Someone once said that rhetoric can be defined as "non-rational persuasion." Or maybe a simpler way of stating it, rhetoric is "emotional persuasion." In politics rhetoric is used all the time to justify programs, causes and candidates. Most recently rhetoric was used when re-playing a horrific 9-1-1 call in front of the commissioners. The result was the commissioners voted 2-1 to increase the public safety levy from $1.5 million to $1.8 million. Their reasoning was that this group that replayed the 9-1-1 call needed to be funded by government. The thinking is that with proper funding these types of calls would not happen.

But is that true? Will more funding designated for a particular group guarantee horrific 9-1-1 calls are never heard again in Klamath County? That seems to be the rationale for the increase in the levy. But again, is it true? Here is where reason comes in.
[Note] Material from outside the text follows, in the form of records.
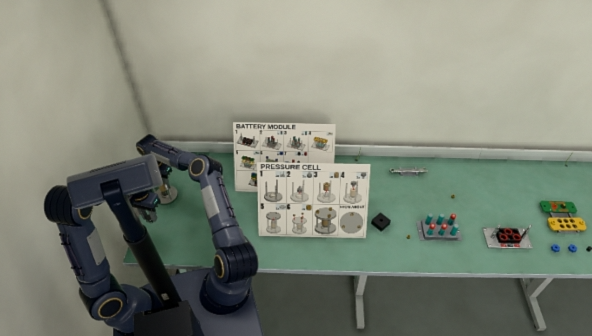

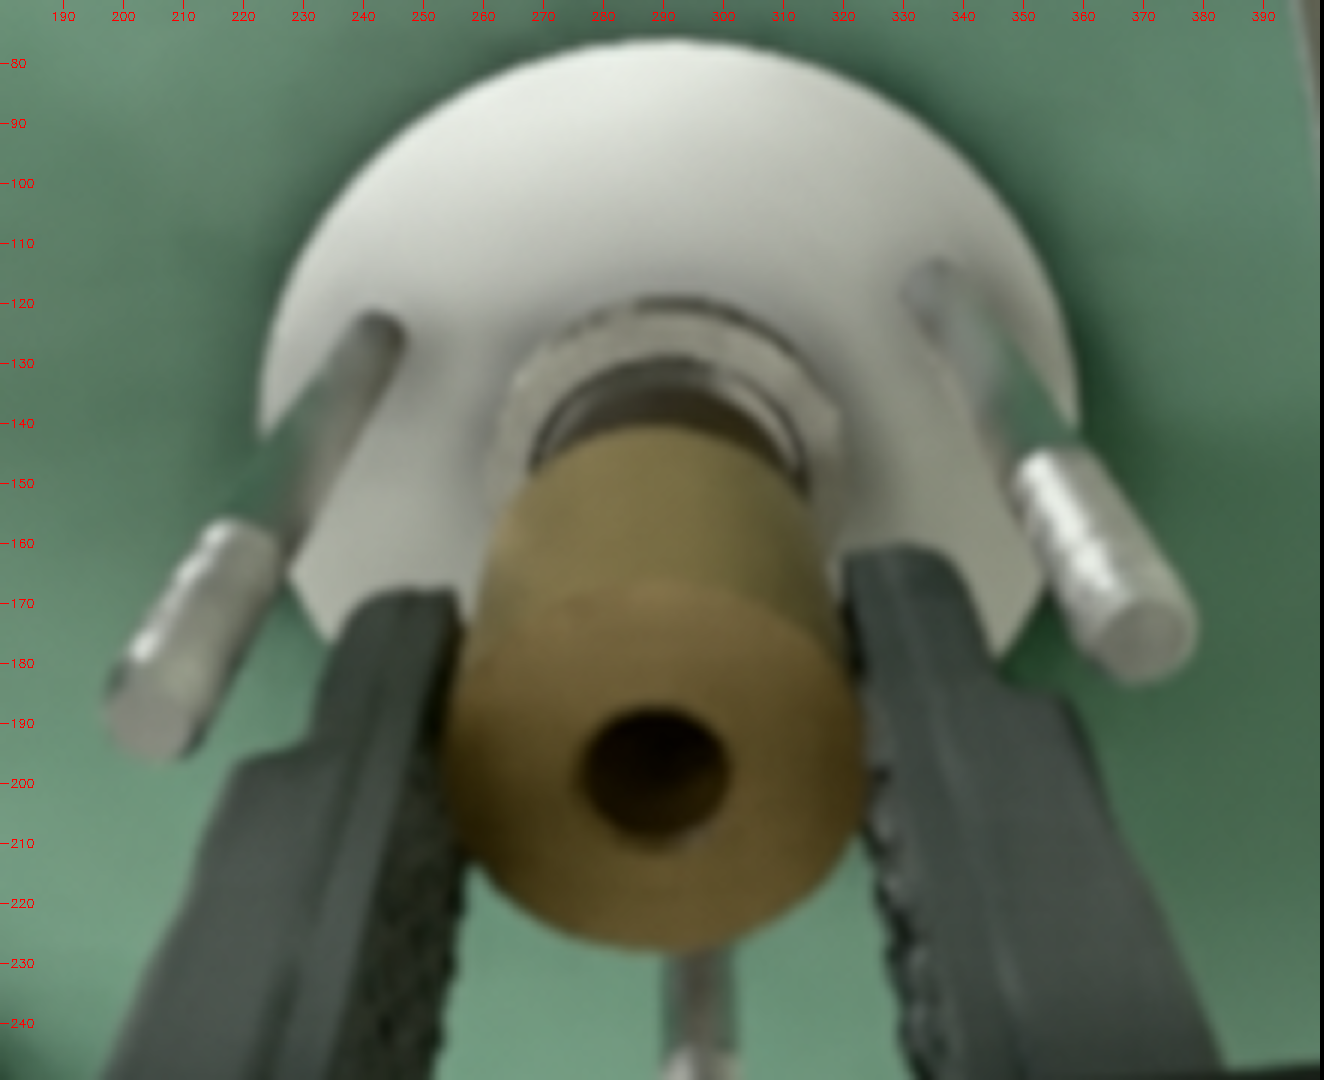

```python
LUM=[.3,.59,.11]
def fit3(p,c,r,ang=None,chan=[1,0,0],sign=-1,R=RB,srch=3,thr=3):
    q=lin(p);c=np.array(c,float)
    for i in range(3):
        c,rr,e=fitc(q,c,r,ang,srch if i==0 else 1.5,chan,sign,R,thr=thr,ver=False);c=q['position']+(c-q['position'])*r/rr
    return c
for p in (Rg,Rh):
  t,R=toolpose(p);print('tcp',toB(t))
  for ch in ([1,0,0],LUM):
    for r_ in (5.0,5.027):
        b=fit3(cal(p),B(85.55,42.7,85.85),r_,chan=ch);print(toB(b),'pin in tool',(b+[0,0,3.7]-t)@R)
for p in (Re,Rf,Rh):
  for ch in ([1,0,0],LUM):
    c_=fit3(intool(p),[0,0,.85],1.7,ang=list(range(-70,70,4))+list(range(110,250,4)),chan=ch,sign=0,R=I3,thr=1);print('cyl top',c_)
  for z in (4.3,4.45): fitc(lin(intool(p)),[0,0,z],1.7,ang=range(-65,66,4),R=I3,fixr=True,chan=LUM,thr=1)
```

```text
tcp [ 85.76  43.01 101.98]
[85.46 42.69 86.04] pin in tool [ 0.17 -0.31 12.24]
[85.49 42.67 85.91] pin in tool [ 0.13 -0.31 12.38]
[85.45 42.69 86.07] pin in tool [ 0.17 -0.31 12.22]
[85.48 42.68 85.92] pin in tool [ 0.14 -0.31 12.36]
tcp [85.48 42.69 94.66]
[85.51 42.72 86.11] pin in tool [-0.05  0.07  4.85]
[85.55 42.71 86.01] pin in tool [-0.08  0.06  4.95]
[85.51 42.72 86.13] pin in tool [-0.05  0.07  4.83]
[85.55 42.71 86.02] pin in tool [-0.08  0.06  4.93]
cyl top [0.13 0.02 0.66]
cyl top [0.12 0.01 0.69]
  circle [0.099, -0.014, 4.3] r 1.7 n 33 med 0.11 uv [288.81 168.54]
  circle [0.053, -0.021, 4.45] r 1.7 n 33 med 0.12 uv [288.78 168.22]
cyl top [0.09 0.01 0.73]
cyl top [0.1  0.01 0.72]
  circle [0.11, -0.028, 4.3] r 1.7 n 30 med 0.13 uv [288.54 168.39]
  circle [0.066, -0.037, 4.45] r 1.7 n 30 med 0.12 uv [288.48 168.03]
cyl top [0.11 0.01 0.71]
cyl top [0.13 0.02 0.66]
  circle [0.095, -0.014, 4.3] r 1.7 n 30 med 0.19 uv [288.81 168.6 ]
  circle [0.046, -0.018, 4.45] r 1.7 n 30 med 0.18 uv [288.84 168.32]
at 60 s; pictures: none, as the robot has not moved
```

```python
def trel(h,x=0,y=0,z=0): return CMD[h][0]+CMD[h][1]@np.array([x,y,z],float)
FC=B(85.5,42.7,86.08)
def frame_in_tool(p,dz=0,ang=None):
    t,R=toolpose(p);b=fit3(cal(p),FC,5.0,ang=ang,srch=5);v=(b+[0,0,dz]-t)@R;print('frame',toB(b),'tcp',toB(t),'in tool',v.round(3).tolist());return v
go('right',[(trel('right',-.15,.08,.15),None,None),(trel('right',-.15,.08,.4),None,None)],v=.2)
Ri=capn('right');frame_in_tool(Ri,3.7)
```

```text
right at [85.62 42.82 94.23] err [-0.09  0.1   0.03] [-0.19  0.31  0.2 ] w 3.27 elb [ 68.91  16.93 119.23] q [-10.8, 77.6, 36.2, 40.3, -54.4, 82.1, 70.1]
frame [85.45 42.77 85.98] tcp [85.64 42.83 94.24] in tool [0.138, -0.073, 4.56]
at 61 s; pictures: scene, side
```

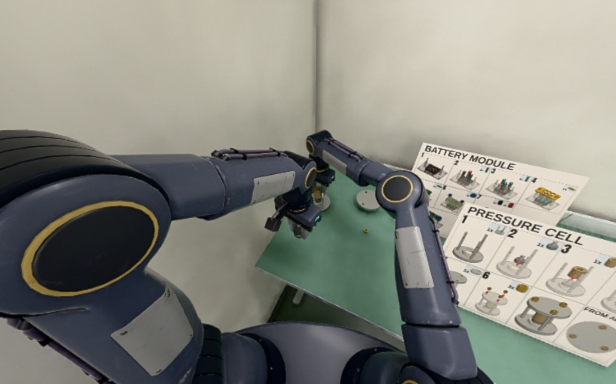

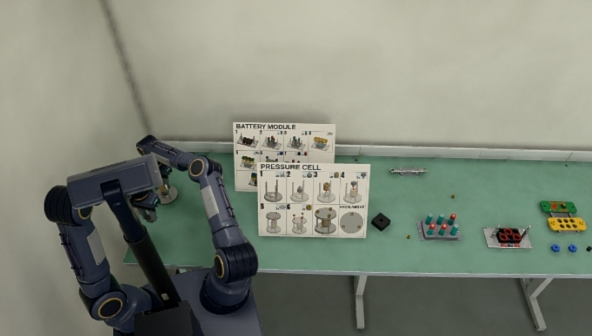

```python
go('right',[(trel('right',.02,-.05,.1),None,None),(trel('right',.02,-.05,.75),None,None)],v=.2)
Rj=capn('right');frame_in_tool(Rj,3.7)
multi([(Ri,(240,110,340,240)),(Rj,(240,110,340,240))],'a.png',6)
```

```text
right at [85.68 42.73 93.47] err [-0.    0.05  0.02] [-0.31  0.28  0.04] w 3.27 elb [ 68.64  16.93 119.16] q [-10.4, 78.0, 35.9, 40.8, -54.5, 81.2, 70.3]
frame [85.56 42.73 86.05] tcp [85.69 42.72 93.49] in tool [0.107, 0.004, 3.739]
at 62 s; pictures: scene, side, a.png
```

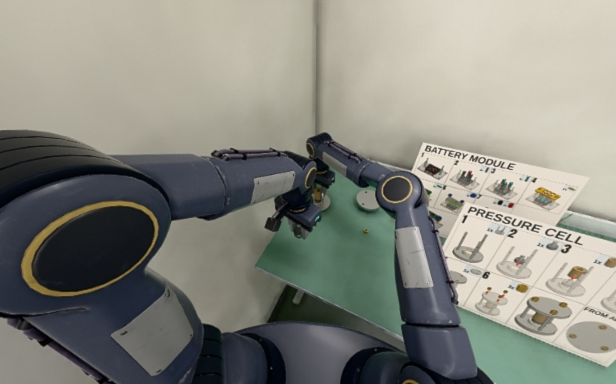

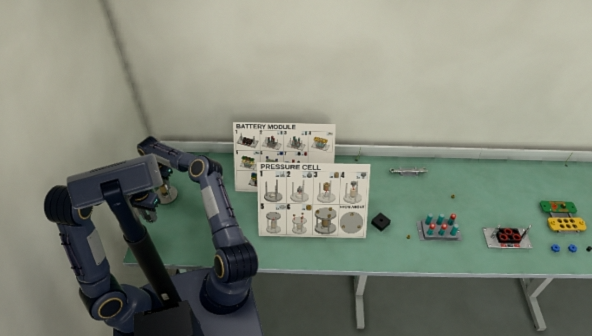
Up until that particular question, rhetoric was at play. Our emotions were engaged, not our minds. "This 9-1-1 call is awful", we think. "We can't have these kinds of evil things going on in our community. Someone needs to do something! Increase the levy, fund Group A whose mission it is to help stop these sorts of bad things and we'll all be safer." But the reasoned approach dares to ask the tough questions such as will extra funding really stop these sort of acts of evil?

When we take the emotion out of the air then we get down to what government can do, what government can afford to do and what government's proper role is. Also we begin to ask the question, when is the citizen responsible? The 9-1-1 call was of a woman screaming because her boyfriend was beating her, again. When is it the responsibility of the woman to leave the boyfriend? When is it her responsibility to seek help and protection from friends, family, neighbors, churches or synagogs before this beating happens again? Or is the woman completely innocent and therefore has no responsibility. Instead she expects that it is all of our responsibility to fund a government program to protect her from a poor choice in boyfriends?